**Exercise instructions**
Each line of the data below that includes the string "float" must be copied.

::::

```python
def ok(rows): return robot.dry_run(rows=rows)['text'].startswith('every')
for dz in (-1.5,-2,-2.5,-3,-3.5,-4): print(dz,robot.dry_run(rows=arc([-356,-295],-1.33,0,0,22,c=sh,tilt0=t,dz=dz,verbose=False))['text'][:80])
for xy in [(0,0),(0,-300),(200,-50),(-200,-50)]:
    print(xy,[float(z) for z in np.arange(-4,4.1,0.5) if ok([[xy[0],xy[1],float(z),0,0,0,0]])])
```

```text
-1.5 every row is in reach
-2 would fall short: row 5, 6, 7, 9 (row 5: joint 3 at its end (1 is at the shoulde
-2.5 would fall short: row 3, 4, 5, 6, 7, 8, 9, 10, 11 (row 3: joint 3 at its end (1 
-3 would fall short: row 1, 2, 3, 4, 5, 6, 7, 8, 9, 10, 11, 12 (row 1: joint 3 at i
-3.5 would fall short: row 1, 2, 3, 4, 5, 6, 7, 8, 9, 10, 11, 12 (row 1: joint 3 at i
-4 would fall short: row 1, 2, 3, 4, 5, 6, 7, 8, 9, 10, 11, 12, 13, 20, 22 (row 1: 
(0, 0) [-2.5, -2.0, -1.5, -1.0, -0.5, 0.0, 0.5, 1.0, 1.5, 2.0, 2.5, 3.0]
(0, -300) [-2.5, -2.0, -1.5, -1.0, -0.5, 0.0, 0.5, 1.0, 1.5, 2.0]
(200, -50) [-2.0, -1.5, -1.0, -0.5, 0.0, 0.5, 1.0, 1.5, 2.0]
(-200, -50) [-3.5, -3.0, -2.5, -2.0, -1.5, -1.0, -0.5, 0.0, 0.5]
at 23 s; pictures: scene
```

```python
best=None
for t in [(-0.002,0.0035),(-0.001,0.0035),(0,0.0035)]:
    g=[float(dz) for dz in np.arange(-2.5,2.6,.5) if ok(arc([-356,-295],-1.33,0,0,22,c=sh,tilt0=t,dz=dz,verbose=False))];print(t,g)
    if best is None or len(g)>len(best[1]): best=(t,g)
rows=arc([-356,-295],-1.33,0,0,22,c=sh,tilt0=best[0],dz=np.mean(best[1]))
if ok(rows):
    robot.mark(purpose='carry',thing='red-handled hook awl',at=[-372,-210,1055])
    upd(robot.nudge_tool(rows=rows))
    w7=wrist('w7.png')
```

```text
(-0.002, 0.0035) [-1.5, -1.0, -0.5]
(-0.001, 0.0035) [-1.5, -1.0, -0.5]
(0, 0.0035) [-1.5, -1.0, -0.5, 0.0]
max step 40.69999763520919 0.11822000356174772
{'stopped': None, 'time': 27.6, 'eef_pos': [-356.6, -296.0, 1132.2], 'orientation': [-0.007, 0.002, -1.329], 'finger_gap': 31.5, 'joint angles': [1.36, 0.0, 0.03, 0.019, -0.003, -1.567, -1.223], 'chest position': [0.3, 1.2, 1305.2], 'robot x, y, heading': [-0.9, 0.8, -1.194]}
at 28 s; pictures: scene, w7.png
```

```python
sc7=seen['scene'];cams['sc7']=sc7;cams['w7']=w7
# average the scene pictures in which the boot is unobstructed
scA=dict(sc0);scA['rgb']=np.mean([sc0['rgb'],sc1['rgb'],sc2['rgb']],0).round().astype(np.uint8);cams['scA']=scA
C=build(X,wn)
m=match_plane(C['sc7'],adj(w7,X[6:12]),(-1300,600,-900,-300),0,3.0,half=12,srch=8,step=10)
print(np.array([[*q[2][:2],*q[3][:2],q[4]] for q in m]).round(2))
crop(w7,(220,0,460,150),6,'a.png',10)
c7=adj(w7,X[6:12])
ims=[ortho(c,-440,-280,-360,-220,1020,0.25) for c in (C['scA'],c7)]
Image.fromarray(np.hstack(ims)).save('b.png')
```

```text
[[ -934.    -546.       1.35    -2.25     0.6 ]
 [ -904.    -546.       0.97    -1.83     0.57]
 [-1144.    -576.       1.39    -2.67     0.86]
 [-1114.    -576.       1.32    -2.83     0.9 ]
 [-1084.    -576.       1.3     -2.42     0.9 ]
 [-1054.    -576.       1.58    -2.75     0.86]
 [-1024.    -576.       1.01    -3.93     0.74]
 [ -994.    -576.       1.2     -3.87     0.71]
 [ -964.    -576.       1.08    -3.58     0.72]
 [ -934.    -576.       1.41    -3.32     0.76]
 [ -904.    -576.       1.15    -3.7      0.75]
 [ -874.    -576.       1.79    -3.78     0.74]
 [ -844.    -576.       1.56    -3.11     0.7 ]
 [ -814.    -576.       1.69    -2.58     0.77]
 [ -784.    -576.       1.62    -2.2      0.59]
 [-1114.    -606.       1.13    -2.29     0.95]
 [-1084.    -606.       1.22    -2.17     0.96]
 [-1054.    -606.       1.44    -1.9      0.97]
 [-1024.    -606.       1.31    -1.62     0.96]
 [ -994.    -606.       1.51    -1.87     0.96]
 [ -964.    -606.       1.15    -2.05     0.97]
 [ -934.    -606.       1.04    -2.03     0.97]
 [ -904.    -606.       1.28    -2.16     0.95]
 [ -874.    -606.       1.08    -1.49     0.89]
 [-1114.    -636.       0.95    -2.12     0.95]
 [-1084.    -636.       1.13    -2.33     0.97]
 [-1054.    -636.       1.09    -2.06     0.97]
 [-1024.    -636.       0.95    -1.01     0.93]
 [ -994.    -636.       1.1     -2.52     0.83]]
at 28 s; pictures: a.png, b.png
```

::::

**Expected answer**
    print(xy,[float(z) for z in np.arange(-4,4.1,0.5) if ok([[xy[0],xy[1],float(z),0,0,0,0]])])
    g=[float(dz) for dz in np.arange(-2.5,2.6,.5) if ok(arc([-356,-295],-1.33,0,0,22,c=sh,tilt0=t,dz=dz,verbose=False))];print(t,g)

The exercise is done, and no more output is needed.